Moyar is someone you would think would be on the road to a roaringly successful life based on his resume. He graduated Summa Cum Laude from Harvard with a degree in history. By the age of 26 he had published his first history book which was on Viet Nam. He then headed to obtain his Ph.D. in history from Cambridge with his young wife and first child by his side. He returned to the U.S after receiving his degree in 2003. He had quite a pedigree except for one major “flaw” – he was a political conservative.
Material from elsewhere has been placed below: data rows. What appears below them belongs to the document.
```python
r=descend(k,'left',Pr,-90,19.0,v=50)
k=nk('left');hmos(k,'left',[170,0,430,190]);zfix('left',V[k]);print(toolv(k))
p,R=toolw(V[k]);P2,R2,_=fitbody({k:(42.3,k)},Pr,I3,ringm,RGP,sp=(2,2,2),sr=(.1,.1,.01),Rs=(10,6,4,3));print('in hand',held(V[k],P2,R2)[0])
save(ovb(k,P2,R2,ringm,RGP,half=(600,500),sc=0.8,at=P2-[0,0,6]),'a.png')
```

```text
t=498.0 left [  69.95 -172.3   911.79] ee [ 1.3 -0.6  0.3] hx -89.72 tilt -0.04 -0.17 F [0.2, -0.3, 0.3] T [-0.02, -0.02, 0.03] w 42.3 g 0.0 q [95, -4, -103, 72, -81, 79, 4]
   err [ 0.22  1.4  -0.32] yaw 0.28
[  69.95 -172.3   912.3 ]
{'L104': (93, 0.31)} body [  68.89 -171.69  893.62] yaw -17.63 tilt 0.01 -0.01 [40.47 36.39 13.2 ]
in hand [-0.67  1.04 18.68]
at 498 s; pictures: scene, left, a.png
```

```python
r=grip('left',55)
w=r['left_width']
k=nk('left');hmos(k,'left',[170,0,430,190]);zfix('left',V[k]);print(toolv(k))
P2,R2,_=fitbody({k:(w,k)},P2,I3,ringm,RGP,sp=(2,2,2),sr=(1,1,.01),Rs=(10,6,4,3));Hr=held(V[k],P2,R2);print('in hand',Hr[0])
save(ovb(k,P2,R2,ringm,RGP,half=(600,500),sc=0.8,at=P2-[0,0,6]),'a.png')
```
He started a postdoctoral fellowship at the Bush (George H.W.) School of Government and Public Service at Texas A&M. He thought he would be welcomed there, but soon found out the professors chafed at the idea the school was named after the 41st president. When it came to getting on the tenure track, he was vetoed due to his political beliefs. He was likewise blackballed at 200 universities because of his politics despite having written another history book and having published numerous articles. He saw that the Duke University history department had a 32-0 Democrat to Republican ratio. The University of Iowa had a 27-0 ratio. He ended up at the U.S. Marine Corps University which few people knew existed.
Moyar decided to jump from the frying pan into the fire and take a job in the Trump Administration. He knew that the Obamas had stacked the professional bureaucracy with idealogues, but he had no clue how bad it would get.
He went to the USAID (United States Agency for International Development), an operation that most Americans would not recognize. “The United States Agency for International Development (USAID) is an independent federal government agency that receives overall policy guidance from the Secretary of State.” Moyar describes the agency as an “operational organization.” Moyar states, “Its main purpose is to design and fund development and humanitarian operations for implementation by for-profit and non-profit contractors. Otherwise, they hand out our money to foreign countries with a hands-on approach.” The current budget of the Agency is $32 billion. If you go to their website, the first thing they post in “about us’ is their DEI policy. That wasn’t in place when Moyar was there, but the elements existed.
On July 30, 2018, Moyar was officially promoted to be the Director of the USAID Office of Civilian-Military Cooperation. He had the goal of “fixing personnel and ethical problems and filling the void of strategic direction.” He had devised “a vision, a mission, and objectives for the office in line with the National Security Strategy based on White House and USAID leadership priorities.” Seems like the responsible thing to do. Except that was not the goal of the career staff.
Moyar told me, “Bureaucrats had mastered the art of bureaucratic sabotage quite well.” He had no preparation for the onslaught. He began to be confronted by a particular person who had been in the department for over 20 years. He was a member of the SES.
Experienced readers of my columns have become acquainted with the Senior Executive Service. There are about 8,000 of these people sprinkled throughout the government. They are basically untouchable. They cannot be fired. If you want to get rid of one of these people the only thing you can do is transfer them to Nome, Alaska, or Butte, Montana. And Moyar found out this SES thought he was in charge and there was nothing Moyar could do. On a typical workday, this person left work at 4 P.M. and went to a bar across the street from the Reagan Building where he held court with people throughout the national bureaucracy.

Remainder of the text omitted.